Other features of the process are similar to those in FIG. 3.
[0078] In another aspect of the invention, molecular halogen is
recovered by electrolysis using a non-hydrogen producing cathode,
i.e., an oxygen depolarized cathode, which significantly reduces
the power consumption by producing water instead of hydrogen. FIG.
5 depicts one embodiment of this aspect of the invention, in this
case involving the production of higher hydrocarbons. The flow
diagram is similar to that shown in FIG. 1, with the differences
noted below.
[0079] Bromine and natural gas, methane, or another light
hydrocarbon are caused to react in a bromination reactor 303, and
followed by a coupling reactor 305. The organics and HBr are
separated in an HBr absorption unit 307. Aqueous sodium bromide is
carried via line 315 to an electrolytic cell 316 equipped with an
anode 317, oxygen depolarized cathode 318, and an oxygen inlet
manifold or line 324. Optionally, additional water or electrolyte
or pH control chemicals are carried into the cell via a line
319.
[0080] Molecular bromine is generated at the anode
(2Br.sup.-.fwdarw.Br.sub.2+2e.sup.-), and the wet bromine is
carried via a line 320 to a dryer 321, through a heater 323, and
then routed back to the bromination reactor 303. At the cathode,
oxygen is electrolytically reduced in the presence of water
(1/2O.sub.2+H.sub.2O+2e.sup.-.fwdarw.2OH.sup.-), and hydroxyl ions
are carried away as aqueous sodium hydroxide, via line 311, to the
HBr absorption unit 307.
[0081] The invention also provides an improved electrolytic cell
for converting halides into molecular halogen, one embodiment of
which is shown in FIG. 6. The cell 400 includes a gas supply
manifold 401, through which oxygen gas, air, or oxygen-enriched air
can be introduced; a gas diffusion cathode 402, which is permeable
to oxygen (or an oxygen-containing gas); a cation exchange membrane
403; a cathode electrolyte chamber 404 disposed between the cation
exchange membrane and the gas diffusion cathode; an anode
electrolyte chamber 405; and an anode 406, extending into the anode
electrolyte chamber. When operating under basic (alkaline)
conditions, water is introduced into the cathode electrolyte
chamber through a port 407, and aqueous sodium hydroxide is removed
from the chamber via another port 408. Similarly, aqueous sodium
bromide is introduced into the anode electrolyte chamber through a
port 409, and molecular bromine is carried away from the anode
electrolyte chamber via a line 410. The anode and cathode can be
connected to an electrical power supply (not shown), which may
include equipment for converting AC to DC current (e.g. mechanical
rectifier, motor-generator set, semiconductor rectifier,
synchronous converter, etc.) and other components.

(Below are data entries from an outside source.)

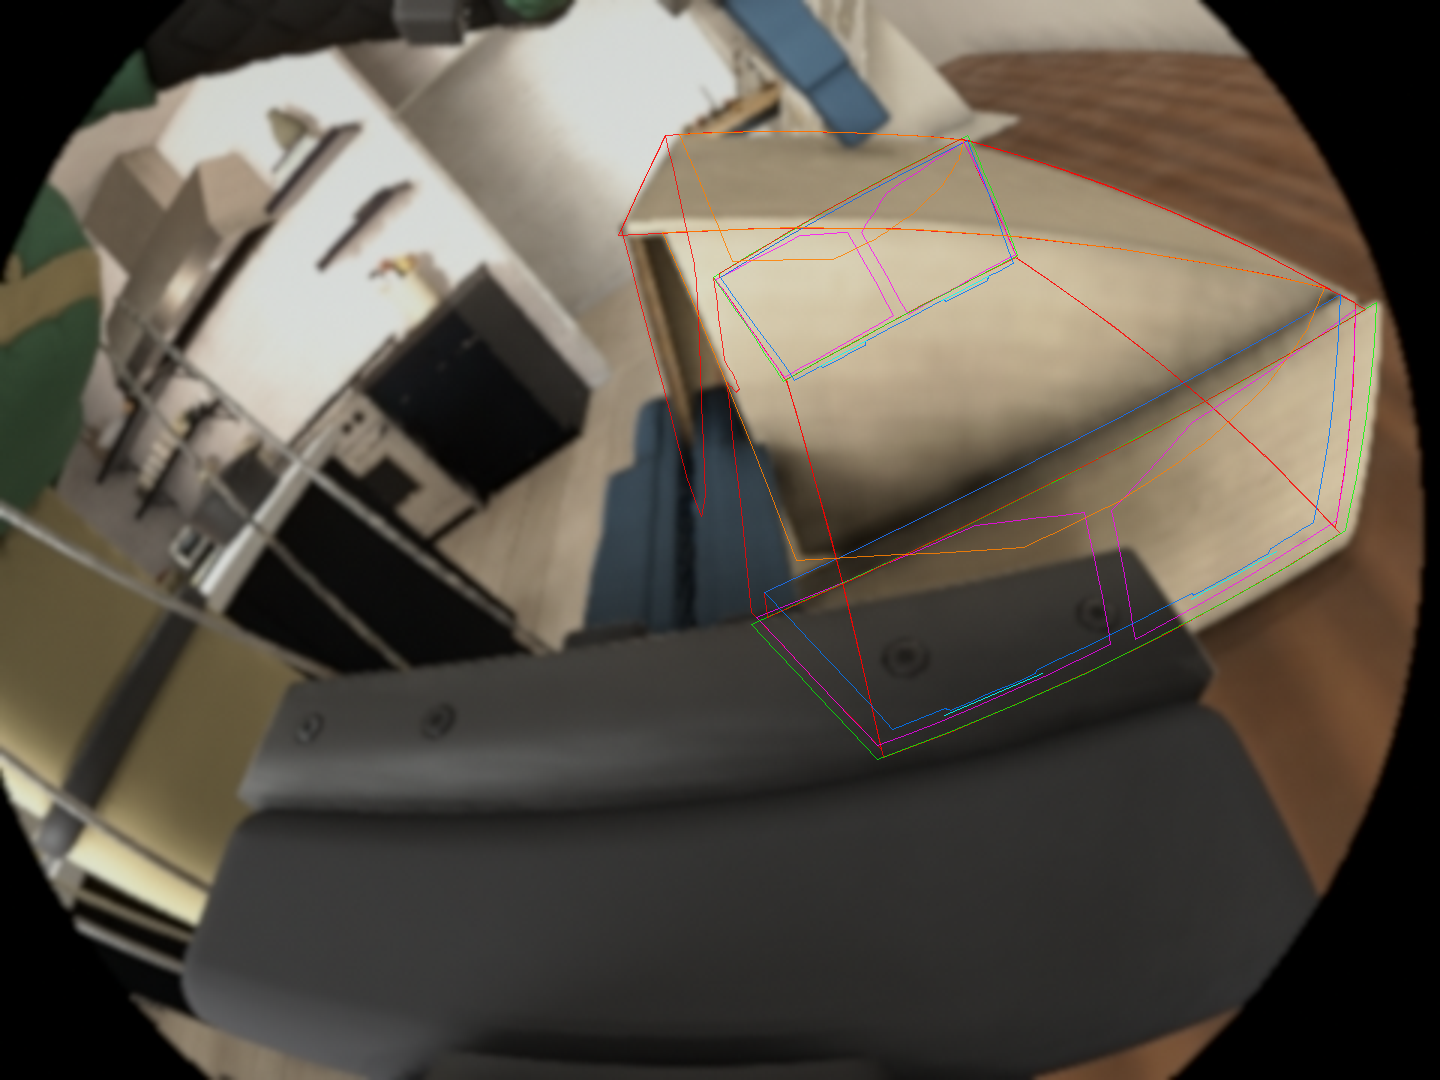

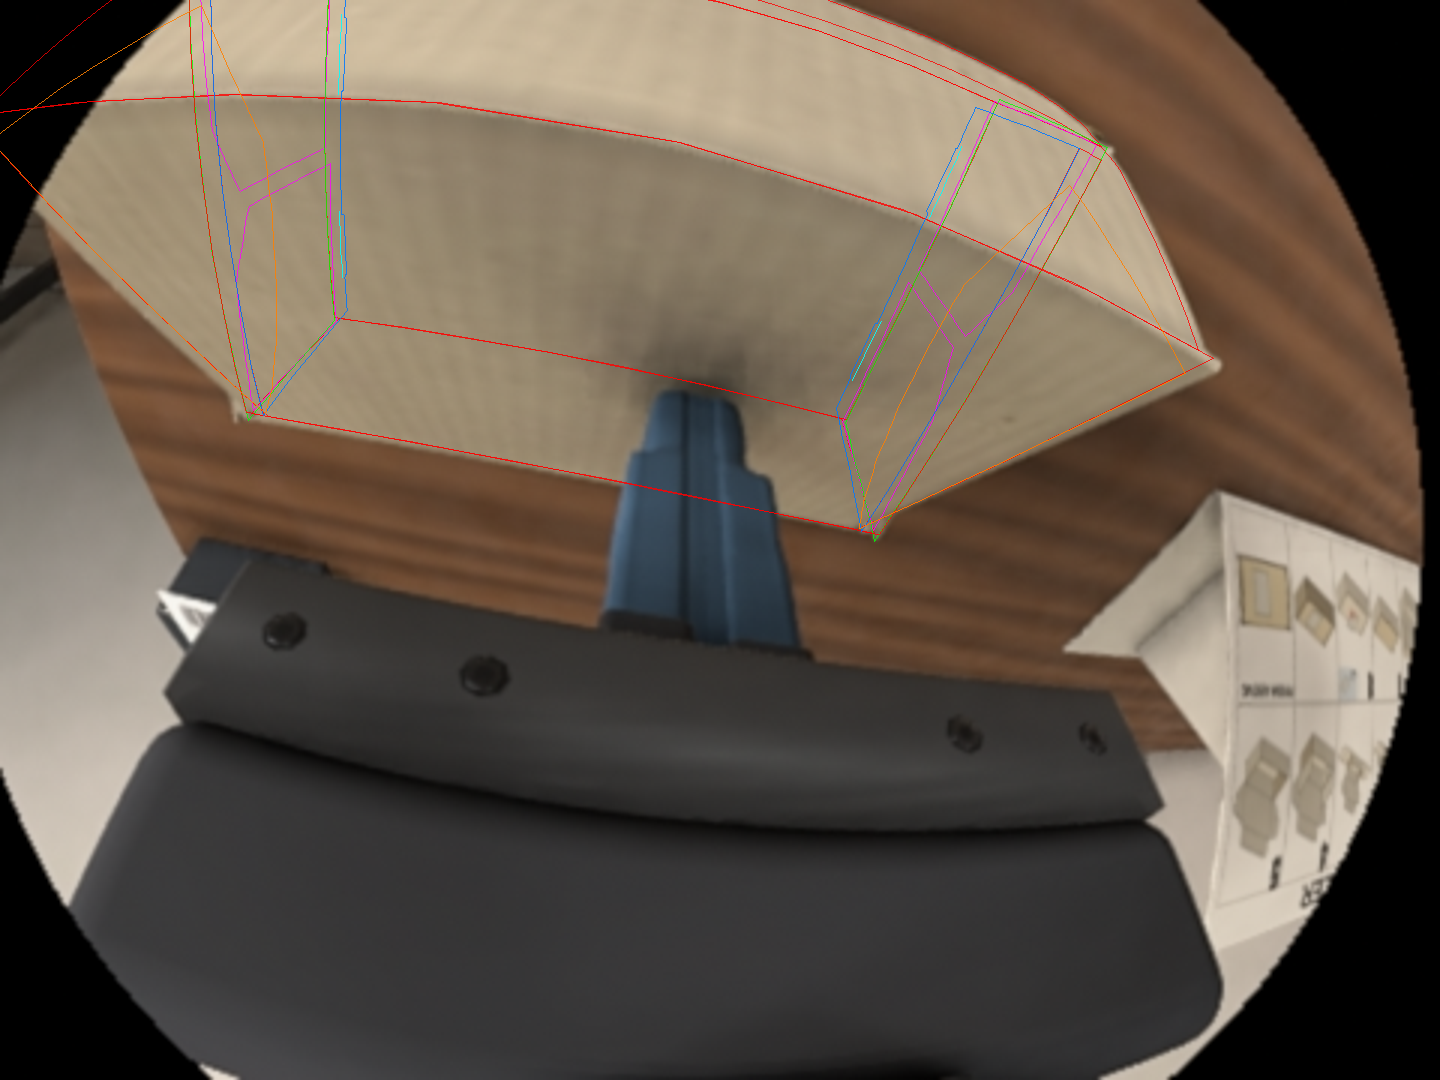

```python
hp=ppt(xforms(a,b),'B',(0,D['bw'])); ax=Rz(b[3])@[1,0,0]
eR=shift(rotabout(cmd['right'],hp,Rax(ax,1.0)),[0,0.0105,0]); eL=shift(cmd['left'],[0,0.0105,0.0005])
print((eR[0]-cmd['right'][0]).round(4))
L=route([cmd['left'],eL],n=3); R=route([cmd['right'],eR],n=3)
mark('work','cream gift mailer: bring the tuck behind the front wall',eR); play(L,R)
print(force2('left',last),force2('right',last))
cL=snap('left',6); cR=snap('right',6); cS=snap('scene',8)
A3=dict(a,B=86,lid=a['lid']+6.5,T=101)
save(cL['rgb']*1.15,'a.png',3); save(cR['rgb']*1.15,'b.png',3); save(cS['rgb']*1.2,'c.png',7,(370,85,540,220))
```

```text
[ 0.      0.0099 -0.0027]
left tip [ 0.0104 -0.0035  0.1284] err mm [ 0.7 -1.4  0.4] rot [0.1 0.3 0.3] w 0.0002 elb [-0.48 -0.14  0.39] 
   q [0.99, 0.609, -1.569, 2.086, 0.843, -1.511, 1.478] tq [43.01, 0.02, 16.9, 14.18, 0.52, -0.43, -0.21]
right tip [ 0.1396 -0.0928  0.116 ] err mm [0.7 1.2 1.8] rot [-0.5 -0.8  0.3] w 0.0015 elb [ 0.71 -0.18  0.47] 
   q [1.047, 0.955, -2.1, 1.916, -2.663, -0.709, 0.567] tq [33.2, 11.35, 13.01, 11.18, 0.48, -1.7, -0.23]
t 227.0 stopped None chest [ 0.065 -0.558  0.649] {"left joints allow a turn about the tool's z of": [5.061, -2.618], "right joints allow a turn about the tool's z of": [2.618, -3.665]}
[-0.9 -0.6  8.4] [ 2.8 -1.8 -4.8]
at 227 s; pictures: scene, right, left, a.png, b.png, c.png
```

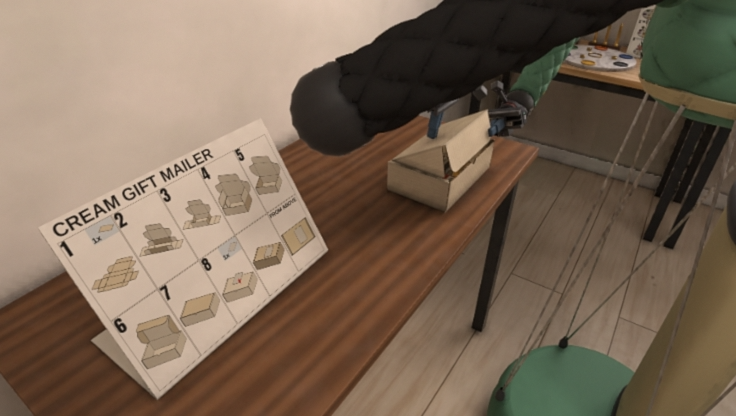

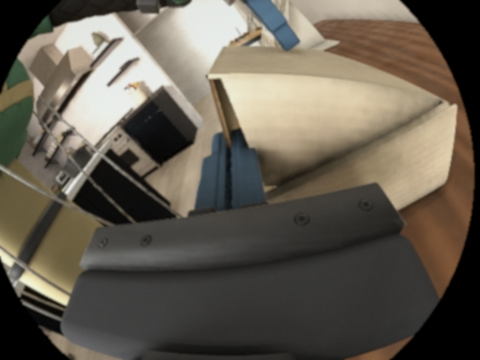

[0082] In operation, water is introduced into the cathode
electrolyte chamber through the water inlet port 407, and aqueous
sodium bromide is introduced into the anode electrolyte chamber 405
through port 409. Oxygen flow through the gas supply manifold 401
is commenced and the power to the cell is turned on. Sodium bromide
is reduced at the anode, bromine gas is evolved and carried away by
line 410, and sodium ions are carried through the cation exchange
membrane into the cathode electrolyte chamber. At the cathode,
oxygen is electrolytically reduced to hydroxyl ion in the presence
of water. Aqueous sodium hydroxide exits the cathode electrolyte
chamber through port 408.
[0083] The electrolytic cell described herein can be used in
conjunction with various processes, including the embodiments
presented above. It is particularly advantageous when power
consumption is an issue, and where it is desirable not to form
hydrogen (for example, where the risk of fire warrants extra
precautions, such as on an offshore drilling rig).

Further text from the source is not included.